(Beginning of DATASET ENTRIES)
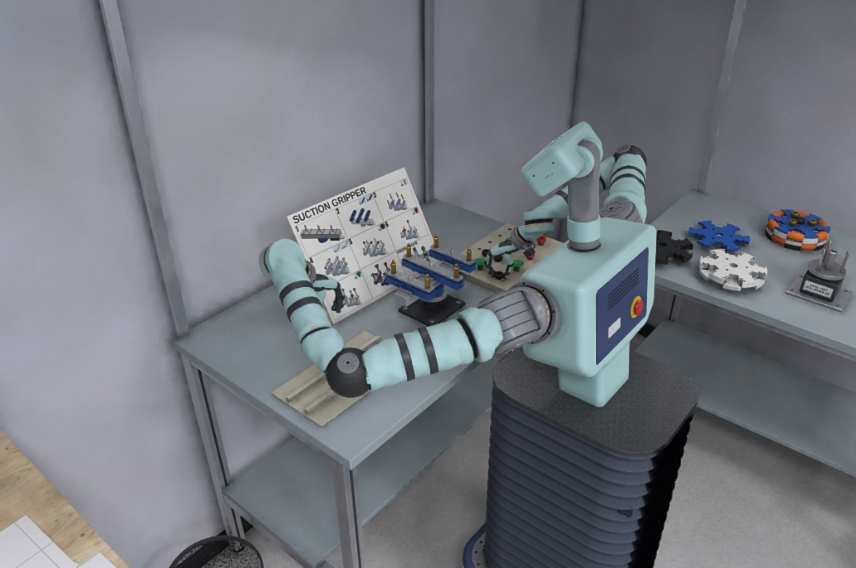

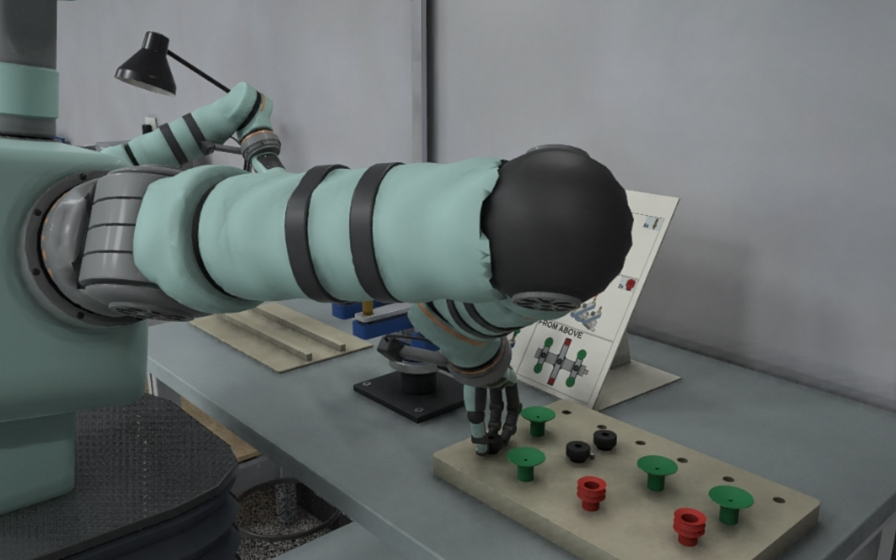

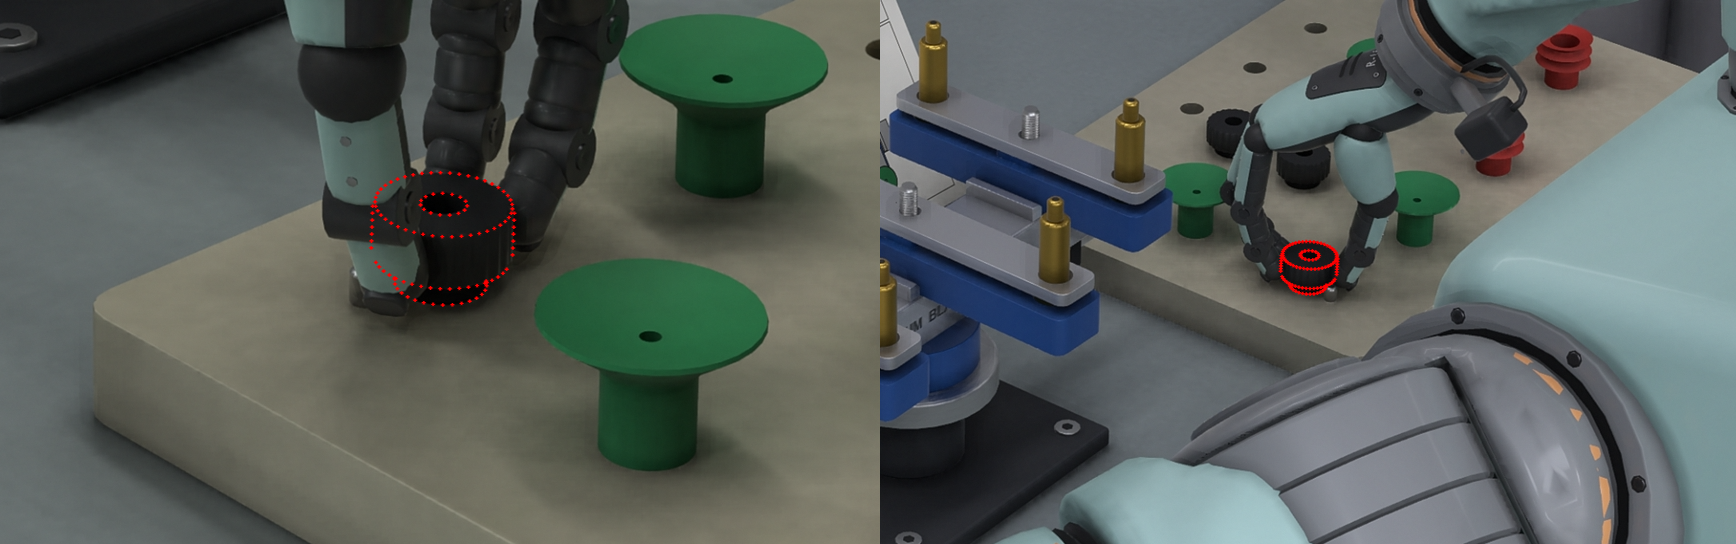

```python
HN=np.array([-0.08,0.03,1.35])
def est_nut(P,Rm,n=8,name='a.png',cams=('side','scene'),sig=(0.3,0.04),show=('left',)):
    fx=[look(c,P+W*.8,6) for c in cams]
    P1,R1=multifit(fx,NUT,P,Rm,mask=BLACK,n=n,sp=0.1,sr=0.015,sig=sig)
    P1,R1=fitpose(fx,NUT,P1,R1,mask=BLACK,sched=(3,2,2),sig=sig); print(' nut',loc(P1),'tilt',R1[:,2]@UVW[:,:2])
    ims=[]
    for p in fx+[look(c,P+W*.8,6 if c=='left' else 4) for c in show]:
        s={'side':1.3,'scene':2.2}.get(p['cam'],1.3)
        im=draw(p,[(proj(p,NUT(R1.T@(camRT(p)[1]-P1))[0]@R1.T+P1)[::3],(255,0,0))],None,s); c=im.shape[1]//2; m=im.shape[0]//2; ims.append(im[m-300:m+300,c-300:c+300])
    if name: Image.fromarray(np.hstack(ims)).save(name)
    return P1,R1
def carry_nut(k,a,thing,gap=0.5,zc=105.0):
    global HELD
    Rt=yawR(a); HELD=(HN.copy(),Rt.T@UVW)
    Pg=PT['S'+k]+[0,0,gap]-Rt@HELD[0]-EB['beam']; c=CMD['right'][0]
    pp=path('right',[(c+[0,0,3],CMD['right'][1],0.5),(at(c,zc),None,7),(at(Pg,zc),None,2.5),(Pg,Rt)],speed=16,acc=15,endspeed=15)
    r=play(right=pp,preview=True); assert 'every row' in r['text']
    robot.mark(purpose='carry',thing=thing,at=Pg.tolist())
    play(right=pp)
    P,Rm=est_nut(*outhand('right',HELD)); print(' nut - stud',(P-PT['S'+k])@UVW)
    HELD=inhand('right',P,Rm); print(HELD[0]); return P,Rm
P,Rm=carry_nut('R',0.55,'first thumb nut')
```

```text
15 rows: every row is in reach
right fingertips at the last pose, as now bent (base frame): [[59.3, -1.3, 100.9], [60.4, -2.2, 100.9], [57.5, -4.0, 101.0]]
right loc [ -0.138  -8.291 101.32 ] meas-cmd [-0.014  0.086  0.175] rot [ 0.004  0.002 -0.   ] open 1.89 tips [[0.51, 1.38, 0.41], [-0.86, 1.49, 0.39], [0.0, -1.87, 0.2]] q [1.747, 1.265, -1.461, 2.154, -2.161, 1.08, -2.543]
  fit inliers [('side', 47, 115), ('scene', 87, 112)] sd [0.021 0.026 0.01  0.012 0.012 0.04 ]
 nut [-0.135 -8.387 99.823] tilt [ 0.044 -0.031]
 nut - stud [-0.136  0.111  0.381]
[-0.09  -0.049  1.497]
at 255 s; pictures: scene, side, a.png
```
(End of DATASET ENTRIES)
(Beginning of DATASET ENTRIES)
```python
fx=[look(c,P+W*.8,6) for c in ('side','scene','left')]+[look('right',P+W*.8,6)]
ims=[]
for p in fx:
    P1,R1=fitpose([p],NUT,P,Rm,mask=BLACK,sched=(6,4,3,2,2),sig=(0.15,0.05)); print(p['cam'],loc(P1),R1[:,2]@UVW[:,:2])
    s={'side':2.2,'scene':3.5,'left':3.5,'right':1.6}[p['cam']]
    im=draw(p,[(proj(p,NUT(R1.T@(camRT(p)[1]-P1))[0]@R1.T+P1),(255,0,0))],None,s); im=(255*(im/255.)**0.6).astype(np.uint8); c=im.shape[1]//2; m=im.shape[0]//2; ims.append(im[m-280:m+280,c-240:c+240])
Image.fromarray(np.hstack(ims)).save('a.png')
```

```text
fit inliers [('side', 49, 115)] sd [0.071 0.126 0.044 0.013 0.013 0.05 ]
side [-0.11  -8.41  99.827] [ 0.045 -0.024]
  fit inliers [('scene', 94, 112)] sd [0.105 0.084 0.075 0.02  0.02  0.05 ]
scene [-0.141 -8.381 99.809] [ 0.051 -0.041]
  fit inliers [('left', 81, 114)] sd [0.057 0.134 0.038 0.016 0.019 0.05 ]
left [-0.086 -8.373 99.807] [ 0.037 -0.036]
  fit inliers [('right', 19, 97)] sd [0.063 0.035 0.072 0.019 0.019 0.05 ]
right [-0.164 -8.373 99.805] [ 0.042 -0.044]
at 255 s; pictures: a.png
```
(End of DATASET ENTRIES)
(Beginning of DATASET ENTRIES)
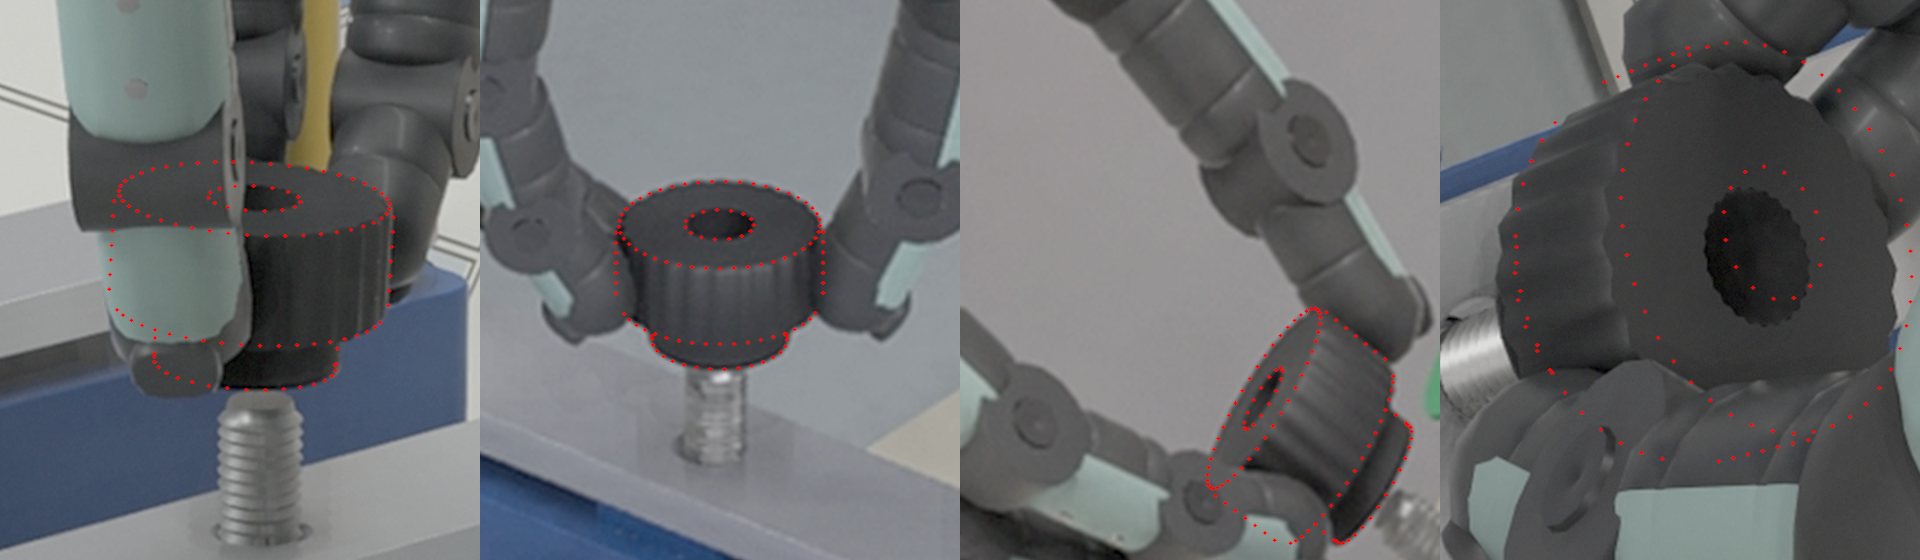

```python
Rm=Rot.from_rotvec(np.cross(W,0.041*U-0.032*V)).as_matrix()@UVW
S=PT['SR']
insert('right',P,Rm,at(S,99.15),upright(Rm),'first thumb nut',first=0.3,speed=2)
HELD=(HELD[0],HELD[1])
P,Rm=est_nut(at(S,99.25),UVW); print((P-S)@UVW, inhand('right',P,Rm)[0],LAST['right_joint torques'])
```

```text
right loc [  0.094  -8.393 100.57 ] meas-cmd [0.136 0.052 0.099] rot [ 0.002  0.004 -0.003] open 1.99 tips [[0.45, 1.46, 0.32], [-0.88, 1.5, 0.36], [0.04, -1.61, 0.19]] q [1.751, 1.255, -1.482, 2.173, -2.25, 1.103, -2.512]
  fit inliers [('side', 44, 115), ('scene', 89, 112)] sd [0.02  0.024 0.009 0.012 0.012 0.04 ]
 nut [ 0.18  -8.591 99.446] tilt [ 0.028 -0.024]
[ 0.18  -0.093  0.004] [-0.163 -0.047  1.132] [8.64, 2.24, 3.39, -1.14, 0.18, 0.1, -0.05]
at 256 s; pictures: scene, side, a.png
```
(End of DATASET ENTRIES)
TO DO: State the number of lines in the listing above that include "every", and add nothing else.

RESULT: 2